Весна 1956-го: Нью-Йорк, Центральный парк
Ты сидишь на кушетке. Иногда чаще, чем два раза в неделю. Иногда каждый день. В комнате с темными панелями. Ты тоже чувствуешь темноту, определяемую как пенумбра[2]. Терапевт спрашивает, как ты себя чувствуешь. Сверяет свои записи, поднося их к свету. Как сегодня твое ощущение одиночества? Пауза. Ты слышишь, как тикают часы. Как будто бьют по тебе. Ты с трудом сдерживаешь улыбку. За окном урчит автобус. Как-то раз ты отвечаешь ей с определенной степенью доверия и позитивности («Вообще-то сегодня я в порядке»), и она говорит что-то о масках и увертках, и что иногда, когда мы не чувствуем себя одинокими, мы как раз и находимся на пике своего одиночества.
Она называет тебя Мэрилин («Ну, Мэрилин…», «итак, Мэрилин…», «и… Мэрилин»). Сегодня она говорит, что важно поднять очередной пласт прошлого.
– С чего начнем? – спрашиваешь ты, и она отвечает:
– Э, Мэрилин, а с чего бы вы сами хотели начать?

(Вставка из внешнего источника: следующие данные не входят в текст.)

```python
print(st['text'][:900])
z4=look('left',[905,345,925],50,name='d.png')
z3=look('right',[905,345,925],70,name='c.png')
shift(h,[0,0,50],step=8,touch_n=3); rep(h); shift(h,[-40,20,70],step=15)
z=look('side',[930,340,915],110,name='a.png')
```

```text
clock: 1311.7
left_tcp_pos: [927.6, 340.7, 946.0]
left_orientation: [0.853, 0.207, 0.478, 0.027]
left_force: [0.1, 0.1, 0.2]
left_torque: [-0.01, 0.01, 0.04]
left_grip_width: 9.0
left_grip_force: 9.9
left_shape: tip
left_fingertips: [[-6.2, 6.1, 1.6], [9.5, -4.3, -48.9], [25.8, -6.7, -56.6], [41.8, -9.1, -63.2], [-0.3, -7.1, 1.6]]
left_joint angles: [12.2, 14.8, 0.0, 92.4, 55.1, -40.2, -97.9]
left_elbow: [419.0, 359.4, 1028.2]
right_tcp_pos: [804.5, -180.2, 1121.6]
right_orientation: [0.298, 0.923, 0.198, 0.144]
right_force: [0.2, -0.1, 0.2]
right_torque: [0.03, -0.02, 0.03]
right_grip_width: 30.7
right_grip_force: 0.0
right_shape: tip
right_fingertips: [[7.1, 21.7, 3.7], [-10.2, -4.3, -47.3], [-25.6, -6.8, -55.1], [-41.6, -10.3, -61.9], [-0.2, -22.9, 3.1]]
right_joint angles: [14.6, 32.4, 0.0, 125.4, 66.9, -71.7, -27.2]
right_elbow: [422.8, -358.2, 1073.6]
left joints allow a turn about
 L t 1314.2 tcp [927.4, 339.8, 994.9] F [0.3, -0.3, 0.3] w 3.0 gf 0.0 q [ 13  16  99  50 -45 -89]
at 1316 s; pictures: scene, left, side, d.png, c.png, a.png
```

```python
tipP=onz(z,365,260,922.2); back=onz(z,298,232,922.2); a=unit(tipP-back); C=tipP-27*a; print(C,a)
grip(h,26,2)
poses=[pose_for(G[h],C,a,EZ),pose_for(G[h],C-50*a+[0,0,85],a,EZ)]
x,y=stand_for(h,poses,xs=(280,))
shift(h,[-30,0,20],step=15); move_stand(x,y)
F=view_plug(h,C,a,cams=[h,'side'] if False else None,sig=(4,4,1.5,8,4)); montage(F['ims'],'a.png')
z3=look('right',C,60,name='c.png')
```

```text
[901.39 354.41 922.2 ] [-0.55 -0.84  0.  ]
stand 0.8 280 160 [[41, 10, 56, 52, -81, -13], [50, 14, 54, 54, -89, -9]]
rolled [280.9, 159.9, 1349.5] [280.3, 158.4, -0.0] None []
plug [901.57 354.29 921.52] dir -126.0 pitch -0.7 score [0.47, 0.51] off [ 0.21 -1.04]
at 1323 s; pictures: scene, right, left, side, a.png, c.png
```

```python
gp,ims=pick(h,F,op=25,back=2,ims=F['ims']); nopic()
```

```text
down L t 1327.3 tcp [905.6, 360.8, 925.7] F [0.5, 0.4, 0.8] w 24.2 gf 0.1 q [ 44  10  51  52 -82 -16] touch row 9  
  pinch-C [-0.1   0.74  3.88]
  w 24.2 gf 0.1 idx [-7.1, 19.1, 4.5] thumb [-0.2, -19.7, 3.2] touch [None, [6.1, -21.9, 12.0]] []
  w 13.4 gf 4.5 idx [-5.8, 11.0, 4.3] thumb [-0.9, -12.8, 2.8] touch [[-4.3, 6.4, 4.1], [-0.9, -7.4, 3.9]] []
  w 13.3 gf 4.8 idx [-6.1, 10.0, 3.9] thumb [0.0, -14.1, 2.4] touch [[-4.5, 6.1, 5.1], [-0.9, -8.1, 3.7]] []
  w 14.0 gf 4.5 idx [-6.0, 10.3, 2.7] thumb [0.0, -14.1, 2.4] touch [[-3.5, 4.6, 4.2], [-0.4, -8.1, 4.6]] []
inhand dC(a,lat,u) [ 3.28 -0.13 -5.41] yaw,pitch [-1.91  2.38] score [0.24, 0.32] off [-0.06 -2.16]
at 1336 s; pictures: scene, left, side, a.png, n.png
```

Ты хочешь сказать: «Парочку таблеток бы не помешало», но это может быть неверно истолковано и вызовет не улыбку, а еще одну запись в блокноте, которая станет предметом следующего разговора. И она смотрит на тебя, держа кончик ручки у губ, за которыми открываются белоснежные зубы, ее скрещенные ноги в чулках неподвижны, словно приклеены к полу. И прежде, чем она успевает сказать «Ну, Мэрилин…», ты наклоняешься вперед, упираясь руками в подушки, и говоришь:
– А знаете, это не так-то и просто?
Она еще сильнее прижимает ручку к нижней губе, а затем произносит:
– Не знаю. Возможно, вы мне объясните.
Вот здесь-то вы и сходитесь – на своего рода обширной ничейной полосе между определяемыми границами. И ты живешь там, словно гость, прочитавший много книжек, турист, знающий больше фактов и историй, чем местные жители, но не притязающий на истинное знание. И ты хочешь применить эту метафору, но метафоры – не твой конек (за девять классов в школе ты могла о них слышать, но не научилась ими пользоваться), и тогда ты вынуждена сказать, что если бы доктор попыталась расспросить тебя о Норме Джин, ты, несомненно, поговорила бы с ней о Норме Джин. Разве ты не ее биограф? Ты можешь одним духом назвать несколько домов, куда ее отдавали на воспитание, где она жила с родственниками. Ты можешь рассказать, как весь мир не замечал ее, отчего желание быть замеченной только крепло. Ты можешь привести подробности. Сыграть. Изобразить все более правдоподобно, чем оно было. Но теперь это ни к чему. Норма Джин умерла много лет назад. Ты могла бы даже сказать об этом, если бы не знала, что она тотчас же спросит: «И как вы теперь это воспринимаете?» – на что тебе придется ответить: «Вам следует спросить Норму Джин». А такой ответ, похоже, привел бы тебя в никуда.